Однако в целом реформа жандармерии оказалась неполной и малоэффективной. Не считая столиц, в которых Охранные отделения являлись просто еще одним департаментом под управлением градоначальника, во всех других городах они оказались выделенными в самостоятельные службы, фактически конкурирующие с уже имеющимися губернскими жандармскими управлениями. Глухая ненависть к "выскочкам" со стороны этих управлений вылилась в непрестанную подковерную борьбу за власть и влияние на губернаторов, очернение конкурентов и тому подобные дрязги, лучше всяких террористов подрывающие эффективность новых органов. Бедность Охранных отделений на местах приводила к отсутствию фондов на оплату осведомителей и прочую конспиративную деятельность, а также к катастрофической нехватке филеров для наружного наблюдения за подпольщиками. Усугублялась ситуация вопиющим непрофессионализмом как руководителей, так и рядовых сотрудников отделений. Все это привело к тому, что роль Охранных отделений на местах в течение нескольких лет оставалась практически нулевой. Лишь в 1908-1909 годах, после того, как революционное движение пошло на спад, их персонал приобрел более-менее приличный уровень квалификации – только для того, чтобы пару лет спустя получить смертельный удар в спину от Джунковского, очередного прекраснодушного временщика – руководителя жандармского корпуса, презирающего политический сыск как таковой.

Буря бушевала в стране, и давно устаревшая российская политическая система оказалась на грани краха. И голоса призывающих к реформам тонули в грохоте бунта и умирали в пыльной тишине чиновничьих кабинетов…

20 октября 1583 г. Мокола. Резиденция Народного Председателя

Олег отложил газету в сторону и внимательно посмотрел на Мучника. Председатель комитета по делам печати, грозного Кодепа, наводящий ужас на редакторов газет, неважно, больших или малых, важных или малозначащих, всеростанийского значения или же не выходящих за пределы стенда на фабрике, походил на кипящий чайник – как минимум раскаленно-красным цветом лица и непрестанным побулькиванием от переполняющих чувств. Народный Председатель откинулся на спинку кресла и с интересом посмотрел на визитера.

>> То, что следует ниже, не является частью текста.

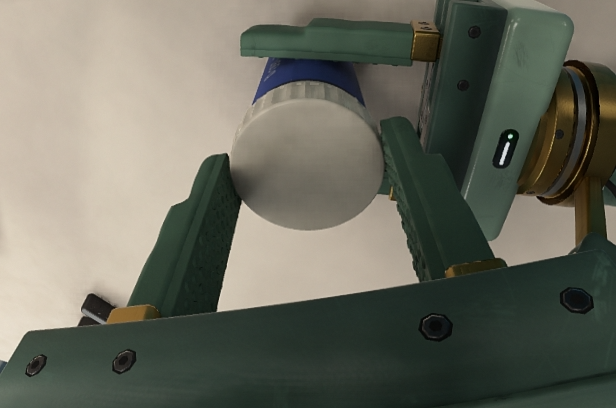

– Да, неплохое интервью получилось, – согласился он. – Конечно, не слишком длинное, но я решил, что материалы на тему Второй Революции редактор подберет и без моего участия. А я торопился. Но газету я уже видел, спасибо. У вас что-то конкретное, Аркадий Хосевич?

Чайник забулькал от негодования, но все-таки удержался от взрыва.

– Но это же… это же подрыв самых… самых важных устоев! – горячо забормотал он. – Поймите, Олег Захарович, если каждый начнет в таком вольном ключе обсуждать наши святые…

– Ну и что? – хладнокровно перебил его Олег. – Ну, начнет. Ну, обсудит. Что, по итогам обсуждения машину времени изобретут, чтобы прошлое поменять?

Предкодеп дернулся, словно получил по спине железным прутом.

– Поймите, Олег Захарович! – горячо заговорил он. – Открытость, которая вынесена нами сегодня на знамена, это очень хорошее дело! Я обеими руками за нее! – Он вытянул руки со скрюченными пальцами и потряс ими, словно собирался кого-то придушить. – Я целиком и полностью… но нельзя же так! Наши дети воспитываются на примере дедов, и когда какая-то газетенка начинает печатать всякую… В вас, господин Народный Председатель, я не сомневаюсь, если вы полагаете, что в интервью можно сказать что-то более открыто, чем было принято до того, это…

Даже если какие-то детали… Но посмотрите на сопровождающие интервью статьи!

Это же прямое поливание грязью! И где! Не в серьезном историческом журнале! Не в среде серьезных ученых! А в каком-то "Художественном листке"! Им и проблемы литературы-то нельзя доверить обсуждать, обязательно глупости нести начинают, о цензуре и прочем… а они замахнулись на святое!

– Про святое я уже понял, – терпеливо сказал Олег. – Что именно вы хотите от меня?

– Нужно сделать оргвыводы! – решительно заявил Мучник. – Редактора уволить с волчьим билетом, с журналистами провести разъяснительные беседы.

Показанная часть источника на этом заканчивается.